CompanyMay 16, 2017

DataStax Drivers Fluent APIs for DSE Graph are out!

DataStax Drivers Fluent APIs for DSE Graph are out!

Fire up your IDE, the time has come!

Following the DataStax Enterprise 5.1 release, DataStax released its first non-beta versions of the Fluent APIs for DSE Graph.

This new feature brings the DataStax Enterprise Drivers into full compatibility with the Apache TinkerPop GLVs, and we even included additional functionalities in order to make the experience of developing graph applications even faster and easier.

"You said 'GLV'"?

"Like... Great Lasagna Volume?"

No.

Most graph databases enthusiast nowadays should be aware of the existence of the Apache TinkerPop project, and its main component, the Gremlin traversal language (and if not, no Lasagna for you tonight). The Gremlin language is syntactically simple (although may be semantically complex). It is exclusively composed of chains of function calls, or nested function calls, which allow to define a Graph Traversal: the chain of steps that will produce or return the desired data from your Graph database.

Due to its syntactic simplicity, the Gremlin language can be expressed into any programming language that supports chaining or nesting functions (which includes every major programming language). A version of Gremlin in a specific programming language, is called Gremlin Language Variant (and that will be referred to as "GLV" in the rest of this post). Therefore, any Gremlin expressed in a programming language is a GLV, even the original Gremlin-Java.

"If they're all variations, is there a common representation?"
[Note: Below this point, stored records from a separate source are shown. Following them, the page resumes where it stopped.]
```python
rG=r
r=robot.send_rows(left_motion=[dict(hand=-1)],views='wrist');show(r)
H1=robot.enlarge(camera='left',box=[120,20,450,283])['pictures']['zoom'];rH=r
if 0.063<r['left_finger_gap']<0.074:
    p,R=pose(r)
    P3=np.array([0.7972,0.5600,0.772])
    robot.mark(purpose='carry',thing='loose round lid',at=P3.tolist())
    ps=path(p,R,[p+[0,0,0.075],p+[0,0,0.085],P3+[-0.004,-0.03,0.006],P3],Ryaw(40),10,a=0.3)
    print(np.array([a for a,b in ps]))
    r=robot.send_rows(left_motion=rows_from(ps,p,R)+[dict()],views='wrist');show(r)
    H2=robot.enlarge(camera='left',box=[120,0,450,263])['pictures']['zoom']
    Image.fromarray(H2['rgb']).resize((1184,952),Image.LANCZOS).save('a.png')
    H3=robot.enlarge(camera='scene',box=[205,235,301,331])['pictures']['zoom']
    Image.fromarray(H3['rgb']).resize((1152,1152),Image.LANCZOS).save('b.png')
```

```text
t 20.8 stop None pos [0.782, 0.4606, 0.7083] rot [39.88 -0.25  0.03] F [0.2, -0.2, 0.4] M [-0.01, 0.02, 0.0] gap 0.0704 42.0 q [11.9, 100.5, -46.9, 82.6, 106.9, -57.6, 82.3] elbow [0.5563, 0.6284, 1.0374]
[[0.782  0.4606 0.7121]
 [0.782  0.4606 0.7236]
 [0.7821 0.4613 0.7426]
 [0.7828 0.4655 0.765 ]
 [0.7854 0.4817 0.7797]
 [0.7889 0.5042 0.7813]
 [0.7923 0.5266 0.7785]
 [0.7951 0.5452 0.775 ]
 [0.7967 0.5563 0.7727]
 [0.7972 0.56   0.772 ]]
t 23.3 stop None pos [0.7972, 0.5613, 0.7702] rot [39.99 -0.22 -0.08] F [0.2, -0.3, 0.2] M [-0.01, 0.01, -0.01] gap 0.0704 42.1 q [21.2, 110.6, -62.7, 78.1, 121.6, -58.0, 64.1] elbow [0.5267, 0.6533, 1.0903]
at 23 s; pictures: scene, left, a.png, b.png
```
One Gremlin to rule them all.

Since the introduction of the GLV concept in TinkerPop, there needed to be a representation of Gremlin that was language-agnostic. So that any GLV would be an adaptation, in the desired programming language, of the language-agnostic Gremlin. This language-agnostic Gremlin is the Gremlin Bytecode. The Gremlin Bytecode is not meant to be directly exposed to users, however it is useful for a database driver ("why is that?" will be explained further down) and is made in a way that any GLV traversal can be translated into Bytecode (i.e. the generic representation), and vice versa.

Examples of GLV with Gremlin-Java and Gremlin-Python

Gremlin is defined by a set of function calls that can be chained or nested. GLVs can express Gremlin but vary based on the syntactic capabilities of the programming language the GLV is defined in, in order to make the use of Gremlin even more convenient and natural for the specific programming language's users. The two most common GLVs at the moment are Gremlin-Java and Gremlin-Python.

A Gremlin-Java traversal example:

g.V().values("name").range(0, 4).groupCount()

Gremlin-Python can make use of Python's collections syntax to allow rewrite this traversal into the following:

g.V().name[0:4].groupCount()

Notice how .name[0:4] replaces .values("name").range(0, 4) in the Gremlin-Python GLV. There a few other examples like this that are good to consider and be aware of when making use of a GLV.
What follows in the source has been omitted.